Угол на Новом Арбате, дом два, очистился от цветочного домика невероятнейшим и престраннейшим образом в одну из ночей конца декабря. Он как бы растаял в пространстве, как тают колючие снежинки в горячем дыхании. Его унесла чья-то незримая рука, а на арбатской мостовой остался след, походивший на след гранитной стопы гиганта. Тротуар в этом месте малость просел, но прохожие этого как бы и не замечали, а уж тем более городские власти.

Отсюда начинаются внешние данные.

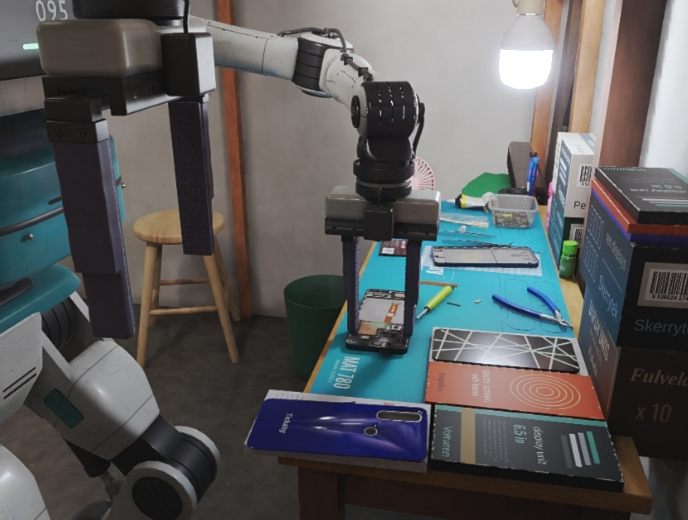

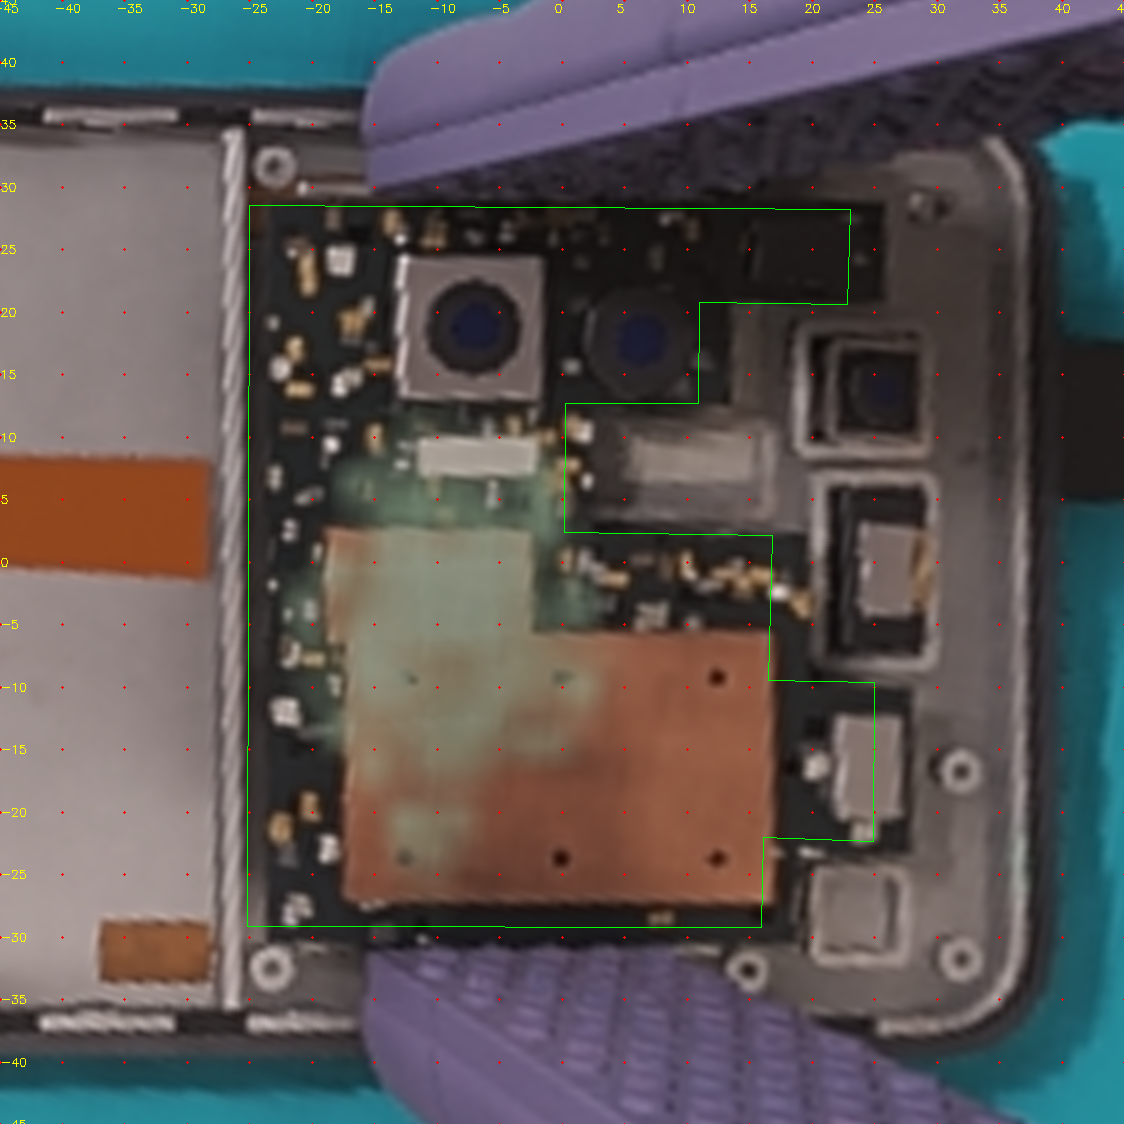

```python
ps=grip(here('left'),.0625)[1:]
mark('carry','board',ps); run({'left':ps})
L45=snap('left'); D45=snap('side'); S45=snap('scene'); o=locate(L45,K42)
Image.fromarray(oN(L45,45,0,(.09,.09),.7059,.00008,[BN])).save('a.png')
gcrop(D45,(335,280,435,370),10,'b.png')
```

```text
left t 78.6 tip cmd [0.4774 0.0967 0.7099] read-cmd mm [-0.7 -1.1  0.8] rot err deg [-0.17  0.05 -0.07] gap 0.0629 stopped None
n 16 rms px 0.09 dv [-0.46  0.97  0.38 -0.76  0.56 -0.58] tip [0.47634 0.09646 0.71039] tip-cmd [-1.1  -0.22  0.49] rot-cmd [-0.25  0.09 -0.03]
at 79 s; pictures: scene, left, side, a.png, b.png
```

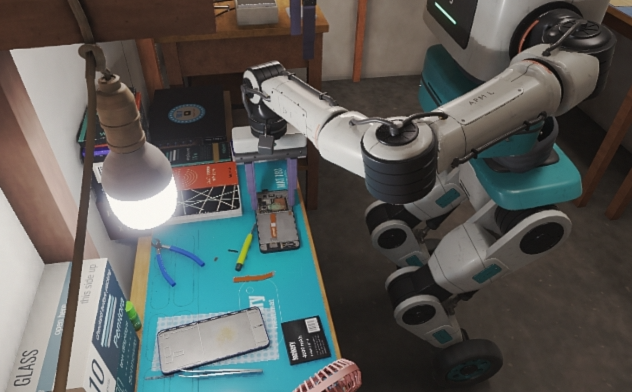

Пипл по-прежнему струился мутными потоками, выплескивающими изредка к лоткам читателей. И наши герои продавали нарасхват уже восьмой тираж романов немецкого писателя Зюскинда «Парфюмер» и «Контрабас», которыми зачитывалась вся Москва.
«Дом Ростовых» на Поварской больше не светился по вечерам цветастыми ресторанными огнями, не стонали жалобно флейты, не ныли насморочно-гнусаво гобои, не пели жалобно скрипки, а на тротуарах не теснились дорогие автомобили нуворишей и вороватых прожигателей жизни. На оснеженные улицы тихо спустилась тишина и трезвая жизнь. И как-то по-новому стал смотреться памятник Льву Толстому, что-то трезвое, что-то пронзительное, какая-то недвусмысленная проницательность грусти появилась в чертах его бронзового лица с налипшими снежинками.
Казачий эскадрон давно снялся и ушел в краснодарские дали, а у ворот «Дома Ростовых» теперь стоял на часах молодой, мордастый, улыбающийся есаул с шашкой в ножнах и отдавал честь шнырявшим мимо него туда-сюда писателям.
В главном флигеле усадьбы Ростовых в громадном вестибюле, где висели обсиженные мухами портреты проповедников соцреализма и адептов социалистической культуры, теперь работало «Литературное кафе». Чай здесь был из самовара бесплатный, а за пирожные и кофе надо было платить сущие пустяки. Но спиртного не было. И желавшие малость оживить беседу писатели шастали в соседний магазинчик. Но, учитывая писательскую нищету, нетрезвых здесь не наблюдалось.
И однажды в это кафе пришел какой-то невзрачный худощавый бомж с живыми, птичьи быстрыми глазами, с притворной утомленностью Одиссея, в сопровождении чуть поддатого сержантика милиции и прочел замечательные стихи, которые начинались строками:
Ах, Арбат, с тобой я снова, грусть моя, печаль моя,Потерялась здесь подкова, не найти без фонаря…
Звали этого бомжа Талуб, был он немногословен и с какой-то нездоровой пристальностью, едва ли не жадностью вглядывался в лица писателей, как будто хотел кого-то отыскать, но ни «крестоносцы», ни замечательный критик и проповедник новой жизни Гриболюбов ему не были знакомы. И Талуба восхищали их смелые, дерзкие речи, восхищали стихи Купцова, так необычно было слышать от писателей самоё откровенность, а не завуалированную ложь.
Игорь Рок с Костей Збигневым тоже частенько заходили в это кафе вечером после работы. Писатели — сложный народ. Наши герои побаивались писателей и тех борзописцев, которые выдавали себя за писателей. Они никогда не называли себя писателями и не примкнули ни к стану «крестоносцев», ни к стану закисших псевдославянофилов из стана Ларионова, они не хотели участвовать в политической борьбе, им претило писать о Чубайсе или Волошине, хотя они прекрасно понимали, что у всякого времени есть свои ассенизаторы и кто-то должен расчищать строительную площадку.